Only normal or neoplastic thyroid follicular cells produce and secrete the prohormone, thyroglobulin (Tg). For some 25 years, elevated serum concentrations of Tg therefore have been employed as a post-operative marker for well-differentiated thyroid carcinoma. The aim of serum Tg measurement is to identify patients requiring: A) further testing to confirm the presence and to determine the stage, site and functionality of tumour; and/or B) further treatment. Serum Tg testing has the advantages of superior sensitivity to radioiodine whole-body scanning (WBS), lack of false positive readings, simplicity, speed, low cost, precision and wide availability. However, major limitations of serum Tg testing are interference by serum anti-Tg antibodies and decreased sensitivity during THST. To obviate this last drawback, the use of recombinant human thyroid-stimulating hormone (rhTSH) has been clinically investigated as a preparative adjunct to serum Tg testing in the diagnostic follow-up of well-differentiated thyroid cancer.

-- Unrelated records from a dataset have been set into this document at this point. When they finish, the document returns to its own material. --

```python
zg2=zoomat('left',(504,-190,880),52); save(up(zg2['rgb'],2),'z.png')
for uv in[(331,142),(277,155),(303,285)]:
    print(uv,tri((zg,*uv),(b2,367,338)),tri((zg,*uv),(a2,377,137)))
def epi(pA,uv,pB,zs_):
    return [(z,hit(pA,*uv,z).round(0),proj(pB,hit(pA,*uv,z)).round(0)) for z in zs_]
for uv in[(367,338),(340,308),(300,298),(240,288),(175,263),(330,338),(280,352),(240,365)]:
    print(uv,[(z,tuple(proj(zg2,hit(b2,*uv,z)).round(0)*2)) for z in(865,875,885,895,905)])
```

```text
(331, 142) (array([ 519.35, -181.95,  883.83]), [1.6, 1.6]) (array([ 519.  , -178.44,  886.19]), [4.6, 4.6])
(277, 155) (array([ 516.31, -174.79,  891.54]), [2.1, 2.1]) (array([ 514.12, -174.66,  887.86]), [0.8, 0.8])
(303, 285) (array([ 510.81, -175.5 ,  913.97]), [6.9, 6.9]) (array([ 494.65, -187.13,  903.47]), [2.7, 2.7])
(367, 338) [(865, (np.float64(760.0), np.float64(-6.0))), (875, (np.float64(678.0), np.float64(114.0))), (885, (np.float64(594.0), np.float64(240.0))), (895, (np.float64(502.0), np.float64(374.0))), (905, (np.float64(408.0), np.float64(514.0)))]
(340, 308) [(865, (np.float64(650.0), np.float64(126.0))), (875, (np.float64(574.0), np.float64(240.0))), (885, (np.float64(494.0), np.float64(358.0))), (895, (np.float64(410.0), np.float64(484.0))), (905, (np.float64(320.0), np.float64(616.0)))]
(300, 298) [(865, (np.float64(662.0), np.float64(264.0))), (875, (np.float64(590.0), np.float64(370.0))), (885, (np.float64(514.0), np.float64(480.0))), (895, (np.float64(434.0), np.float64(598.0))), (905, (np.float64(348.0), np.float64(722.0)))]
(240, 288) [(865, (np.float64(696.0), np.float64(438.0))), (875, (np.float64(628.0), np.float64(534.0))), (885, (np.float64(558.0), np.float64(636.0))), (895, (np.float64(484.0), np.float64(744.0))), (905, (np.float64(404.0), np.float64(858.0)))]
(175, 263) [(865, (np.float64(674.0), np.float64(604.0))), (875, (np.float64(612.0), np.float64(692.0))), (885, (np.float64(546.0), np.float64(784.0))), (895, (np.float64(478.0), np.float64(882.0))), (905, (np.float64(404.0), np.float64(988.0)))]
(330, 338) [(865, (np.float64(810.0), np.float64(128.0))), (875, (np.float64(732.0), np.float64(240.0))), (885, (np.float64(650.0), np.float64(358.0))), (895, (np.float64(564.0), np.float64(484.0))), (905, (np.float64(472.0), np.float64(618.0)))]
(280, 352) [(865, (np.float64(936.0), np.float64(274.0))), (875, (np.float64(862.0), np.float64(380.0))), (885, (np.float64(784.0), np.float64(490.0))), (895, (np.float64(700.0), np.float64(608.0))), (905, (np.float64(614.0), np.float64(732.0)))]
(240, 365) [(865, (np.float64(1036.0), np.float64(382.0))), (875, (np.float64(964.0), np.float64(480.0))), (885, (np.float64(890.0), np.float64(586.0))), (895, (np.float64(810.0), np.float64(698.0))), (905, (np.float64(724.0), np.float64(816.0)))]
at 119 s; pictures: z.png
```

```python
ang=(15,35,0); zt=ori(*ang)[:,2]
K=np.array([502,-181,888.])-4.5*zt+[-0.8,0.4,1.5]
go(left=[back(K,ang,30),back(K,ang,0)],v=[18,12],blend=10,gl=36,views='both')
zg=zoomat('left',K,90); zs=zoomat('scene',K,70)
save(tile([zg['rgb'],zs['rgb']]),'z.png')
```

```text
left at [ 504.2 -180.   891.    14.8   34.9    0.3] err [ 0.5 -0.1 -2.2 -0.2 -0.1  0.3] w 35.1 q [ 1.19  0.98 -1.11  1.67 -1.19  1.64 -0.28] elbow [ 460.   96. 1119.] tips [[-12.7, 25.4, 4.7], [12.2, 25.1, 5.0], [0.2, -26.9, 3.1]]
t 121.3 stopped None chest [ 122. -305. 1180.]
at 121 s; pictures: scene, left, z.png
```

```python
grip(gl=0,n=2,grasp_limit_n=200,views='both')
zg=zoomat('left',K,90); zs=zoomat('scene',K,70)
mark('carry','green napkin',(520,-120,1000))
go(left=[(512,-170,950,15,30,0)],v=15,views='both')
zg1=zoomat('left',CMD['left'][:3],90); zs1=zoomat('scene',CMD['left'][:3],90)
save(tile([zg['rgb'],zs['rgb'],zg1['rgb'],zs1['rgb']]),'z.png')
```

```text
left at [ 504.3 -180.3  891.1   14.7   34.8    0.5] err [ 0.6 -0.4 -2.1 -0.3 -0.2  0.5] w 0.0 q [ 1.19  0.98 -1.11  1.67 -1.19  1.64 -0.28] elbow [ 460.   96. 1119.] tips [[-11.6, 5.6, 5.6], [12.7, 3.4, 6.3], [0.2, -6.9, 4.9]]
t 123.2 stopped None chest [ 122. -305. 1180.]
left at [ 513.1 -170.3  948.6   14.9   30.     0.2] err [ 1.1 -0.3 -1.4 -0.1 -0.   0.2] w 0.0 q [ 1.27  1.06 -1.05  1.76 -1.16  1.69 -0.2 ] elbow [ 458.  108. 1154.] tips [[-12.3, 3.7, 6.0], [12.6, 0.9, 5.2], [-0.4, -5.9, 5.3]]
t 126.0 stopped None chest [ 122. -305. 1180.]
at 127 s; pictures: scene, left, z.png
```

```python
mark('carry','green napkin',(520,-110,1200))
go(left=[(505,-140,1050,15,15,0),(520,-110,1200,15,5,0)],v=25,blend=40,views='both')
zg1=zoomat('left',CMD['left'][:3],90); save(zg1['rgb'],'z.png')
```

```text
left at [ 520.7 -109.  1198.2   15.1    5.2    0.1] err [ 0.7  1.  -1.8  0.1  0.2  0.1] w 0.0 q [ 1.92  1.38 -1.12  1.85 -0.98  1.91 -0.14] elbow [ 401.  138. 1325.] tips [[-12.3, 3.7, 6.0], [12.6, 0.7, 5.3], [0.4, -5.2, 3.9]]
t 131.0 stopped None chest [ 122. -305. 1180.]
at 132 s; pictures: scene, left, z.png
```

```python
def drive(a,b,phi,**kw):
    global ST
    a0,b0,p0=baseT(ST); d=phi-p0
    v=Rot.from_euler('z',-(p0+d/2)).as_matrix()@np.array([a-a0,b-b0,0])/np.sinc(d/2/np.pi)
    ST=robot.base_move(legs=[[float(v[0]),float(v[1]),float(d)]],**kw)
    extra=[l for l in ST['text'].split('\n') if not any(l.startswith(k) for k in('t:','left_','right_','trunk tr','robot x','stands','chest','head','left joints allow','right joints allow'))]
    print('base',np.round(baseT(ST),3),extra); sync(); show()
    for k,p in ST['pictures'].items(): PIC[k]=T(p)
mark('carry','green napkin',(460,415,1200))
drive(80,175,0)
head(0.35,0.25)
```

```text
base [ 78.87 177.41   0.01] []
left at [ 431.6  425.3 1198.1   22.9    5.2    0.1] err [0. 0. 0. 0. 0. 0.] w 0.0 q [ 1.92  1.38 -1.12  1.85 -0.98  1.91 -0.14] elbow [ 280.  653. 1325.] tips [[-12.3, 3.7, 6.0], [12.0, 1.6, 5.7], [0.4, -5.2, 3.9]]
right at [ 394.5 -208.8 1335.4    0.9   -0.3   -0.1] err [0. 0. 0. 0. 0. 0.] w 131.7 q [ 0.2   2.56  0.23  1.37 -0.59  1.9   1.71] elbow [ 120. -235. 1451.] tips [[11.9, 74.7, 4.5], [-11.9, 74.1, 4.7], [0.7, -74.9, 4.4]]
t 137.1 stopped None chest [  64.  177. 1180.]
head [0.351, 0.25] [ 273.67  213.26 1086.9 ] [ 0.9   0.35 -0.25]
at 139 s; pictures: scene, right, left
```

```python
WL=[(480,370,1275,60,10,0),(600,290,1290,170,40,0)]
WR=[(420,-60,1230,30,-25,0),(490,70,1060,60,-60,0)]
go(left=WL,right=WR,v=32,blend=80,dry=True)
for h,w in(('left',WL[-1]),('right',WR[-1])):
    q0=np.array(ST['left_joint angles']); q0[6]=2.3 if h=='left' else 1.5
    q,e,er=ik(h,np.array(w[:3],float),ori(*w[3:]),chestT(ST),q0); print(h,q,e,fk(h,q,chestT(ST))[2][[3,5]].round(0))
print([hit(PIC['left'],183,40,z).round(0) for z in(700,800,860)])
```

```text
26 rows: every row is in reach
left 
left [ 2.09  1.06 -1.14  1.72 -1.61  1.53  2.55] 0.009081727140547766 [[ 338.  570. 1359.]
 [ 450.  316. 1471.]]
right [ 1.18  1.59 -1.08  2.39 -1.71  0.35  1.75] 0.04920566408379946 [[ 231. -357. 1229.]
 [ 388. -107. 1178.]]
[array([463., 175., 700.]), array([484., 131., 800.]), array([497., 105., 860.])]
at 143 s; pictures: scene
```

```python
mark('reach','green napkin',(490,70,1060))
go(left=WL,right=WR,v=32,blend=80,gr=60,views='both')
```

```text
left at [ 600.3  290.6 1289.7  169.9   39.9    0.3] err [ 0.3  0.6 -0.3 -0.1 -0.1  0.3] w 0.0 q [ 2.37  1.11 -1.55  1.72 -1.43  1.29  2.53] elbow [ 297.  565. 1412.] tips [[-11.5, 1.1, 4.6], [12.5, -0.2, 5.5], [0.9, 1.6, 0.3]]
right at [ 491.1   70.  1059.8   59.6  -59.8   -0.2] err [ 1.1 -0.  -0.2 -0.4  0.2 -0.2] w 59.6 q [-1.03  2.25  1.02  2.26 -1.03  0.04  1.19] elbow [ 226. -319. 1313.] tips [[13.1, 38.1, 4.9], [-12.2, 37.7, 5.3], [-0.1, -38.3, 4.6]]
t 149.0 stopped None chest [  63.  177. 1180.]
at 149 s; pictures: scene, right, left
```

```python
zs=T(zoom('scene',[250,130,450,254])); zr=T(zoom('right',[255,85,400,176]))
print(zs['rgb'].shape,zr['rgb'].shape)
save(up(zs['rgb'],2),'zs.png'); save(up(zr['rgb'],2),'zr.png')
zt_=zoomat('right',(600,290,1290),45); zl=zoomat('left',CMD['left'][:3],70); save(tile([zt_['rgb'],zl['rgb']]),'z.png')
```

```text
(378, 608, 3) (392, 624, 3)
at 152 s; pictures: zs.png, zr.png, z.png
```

A large, multicentre international Phase III study now has confirmed evidence from earlier Phase I/II and Phase III trials and established the safety and efficacy of rhTSH in stimulating Tg release by residual and neoplastic thyroid tissue. This confirmatory study has clearly shown that 1) rhTSH administration significantly increases sensitivity of serum Tg measurement in patients on THST; and 2) by permitting sensitive diagnostic follow-up with serum Tg measurement and/or radioiodine WBS during THST, rhTSH administration improves patient comfort and quality of life compared to THST withdrawal. Thus use of the drug in diagnostic follow-up recently has received regulatory approval in the United States, and such approval is pending in the European Union. With regulatory approval, rhTSH is likely to gain an important role as a preparative adjunct to serum Tg testing in everyday practice.